WebSocket timeout. The platform drops connections around the 2-minute mark. Shield's full run — read issue, three Orbit queries, grep fallback, post the propagation report, create three child issues — runs right at that boundary. We saw it drop on the last child issue create and complete on retry. The session log shows exactly this: the billing team child issue was being created when the WebSocket closed with code 1006, the platform retried, and it completed successfully. For a production deployment you'd split the flow into a report stage and a create-issues stage, or handle the timeout more gracefully.

Service account discovery. The catalog-sync component creates service accounts automatically but doesn't surface their usernames anywhere obvious. We had to inspect the runner logs to find the @mention handles for each flow. Once found they worked exactly as expected, but it wasn't documented.

What's next

The most useful improvement is connecting Orbit's MCP interface directly so agents receive structured JSON graph data rather than parsing CLI text output. The current approach works but the agent has to interpret text representations of graph results, which is less reliable than operating on the structure directly.

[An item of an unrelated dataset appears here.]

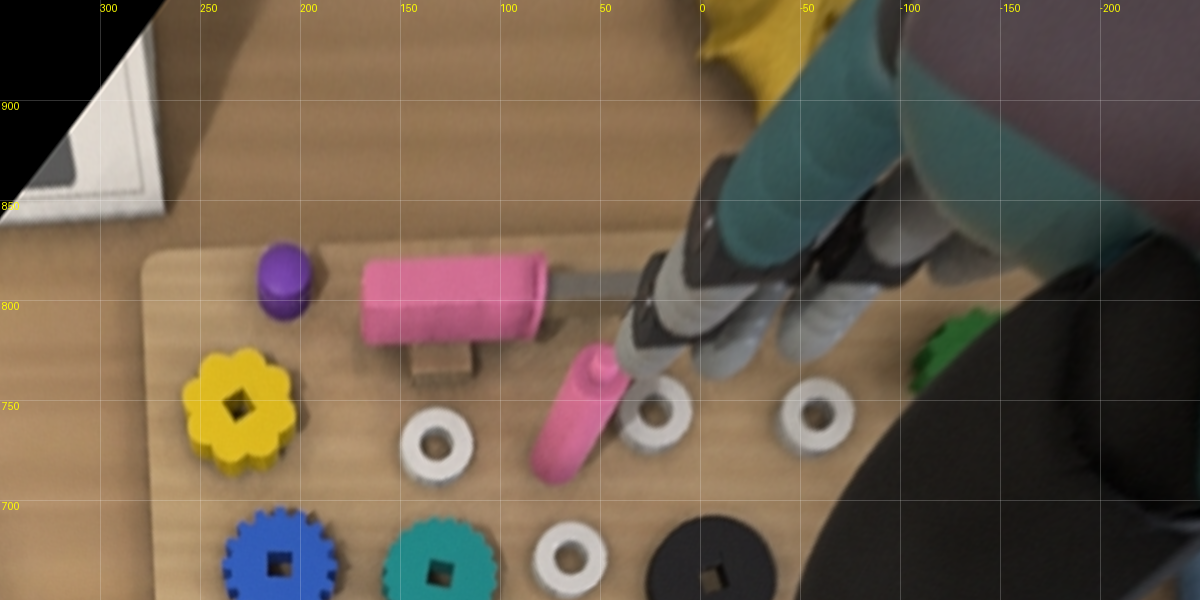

The Radar impact score is a heuristic built on caller count and pipeline environment. With real incident data — which changes caused production failures and which didn't — you could build a much more accurate signal. Radar would go from "this touches 8 callers in a production pipeline, so it's High" to "changes with this pattern have caused incidents 23% of the time historically."

Shield could be extended to suggest the fix directly. It knows the vulnerable function and every caller. With a few more Orbit queries on function signatures and test coverage, it could generate the patch at the source and open an MR automatically.